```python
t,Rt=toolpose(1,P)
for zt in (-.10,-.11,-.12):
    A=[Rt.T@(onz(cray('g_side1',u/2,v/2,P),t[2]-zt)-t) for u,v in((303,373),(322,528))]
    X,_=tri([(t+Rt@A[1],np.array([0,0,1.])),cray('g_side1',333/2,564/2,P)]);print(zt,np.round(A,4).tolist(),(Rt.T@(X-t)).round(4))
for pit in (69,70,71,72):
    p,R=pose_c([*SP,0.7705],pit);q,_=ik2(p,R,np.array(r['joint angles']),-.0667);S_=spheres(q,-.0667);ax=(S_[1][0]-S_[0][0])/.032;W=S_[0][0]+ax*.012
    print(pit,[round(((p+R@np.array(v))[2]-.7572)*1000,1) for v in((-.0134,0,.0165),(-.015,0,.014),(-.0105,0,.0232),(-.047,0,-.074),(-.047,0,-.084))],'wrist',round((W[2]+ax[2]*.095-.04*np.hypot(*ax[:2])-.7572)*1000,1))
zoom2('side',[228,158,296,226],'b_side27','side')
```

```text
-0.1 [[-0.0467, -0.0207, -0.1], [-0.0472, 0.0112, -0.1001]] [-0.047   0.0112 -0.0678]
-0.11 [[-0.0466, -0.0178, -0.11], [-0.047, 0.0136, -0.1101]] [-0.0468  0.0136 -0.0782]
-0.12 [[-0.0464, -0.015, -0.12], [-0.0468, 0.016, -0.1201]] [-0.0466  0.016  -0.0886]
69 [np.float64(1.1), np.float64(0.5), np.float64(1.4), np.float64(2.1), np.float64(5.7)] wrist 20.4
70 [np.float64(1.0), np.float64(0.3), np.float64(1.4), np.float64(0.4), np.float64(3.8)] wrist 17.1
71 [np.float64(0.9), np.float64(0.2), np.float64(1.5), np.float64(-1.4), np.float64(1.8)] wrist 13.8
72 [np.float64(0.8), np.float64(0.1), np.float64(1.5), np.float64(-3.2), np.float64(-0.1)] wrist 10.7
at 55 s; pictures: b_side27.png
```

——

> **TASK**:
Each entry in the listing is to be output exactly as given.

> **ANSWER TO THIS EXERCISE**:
```python
t,Rt=toolpose(1,P)
for zt in (-.10,-.11,-.12):
    A=[Rt.T@(onz(cray('g_side1',u/2,v/2,P),t[2]-zt)-t) for u,v in((303,373),(322,528))]
    X,_=tri([(t+Rt@A[1],np.array([0,0,1.])),cray('g_side1',333/2,564/2,P)]);print(zt,np.round(A,4).tolist(),(Rt.T@(X-t)).round(4))
for pit in (69,70,71,72):
    p,R=pose_c([*SP,0.7705],pit);q,_=ik2(p,R,np.array(r['joint angles']),-.0667);S_=spheres(q,-.0667);ax=(S_[1][0]-S_[0][0])/.032;W=S_[0][0]+ax*.012
    print(pit,[round(((p+R@np.array(v))[2]-.7572)*1000,1) for v in((-.0134,0,.0165),(-.015,0,.014),(-.0105,0,.0232),(-.047,0,-.074),(-.047,0,-.084))],'wrist',round((W[2]+ax[2]*.095-.04*np.hypot(*ax[:2])-.7572)*1000,1))
zoom2('side',[228,158,296,226],'b_side27','side')
```

```text
-0.1 [[-0.0467, -0.0207, -0.1], [-0.0472, 0.0112, -0.1001]] [-0.047   0.0112 -0.0678]
-0.11 [[-0.0466, -0.0178, -0.11], [-0.047, 0.0136, -0.1101]] [-0.0468  0.0136 -0.0782]
-0.12 [[-0.0464, -0.015, -0.12], [-0.0468, 0.016, -0.1201]] [-0.0466  0.016  -0.0886]
69 [np.float64(1.1), np.float64(0.5), np.float64(1.4), np.float64(2.1), np.float64(5.7)] wrist 20.4
70 [np.float64(1.0), np.float64(0.3), np.float64(1.4), np.float64(0.4), np.float64(3.8)] wrist 17.1
71 [np.float64(0.9), np.float64(0.2), np.float64(1.5), np.float64(-1.4), np.float64(1.8)] wrist 13.8
72 [np.float64(0.8), np.float64(0.1), np.float64(1.5), np.float64(-3.2), np.float64(-0.1)] wrist 10.7
at 55 s; pictures: b_side27.png
```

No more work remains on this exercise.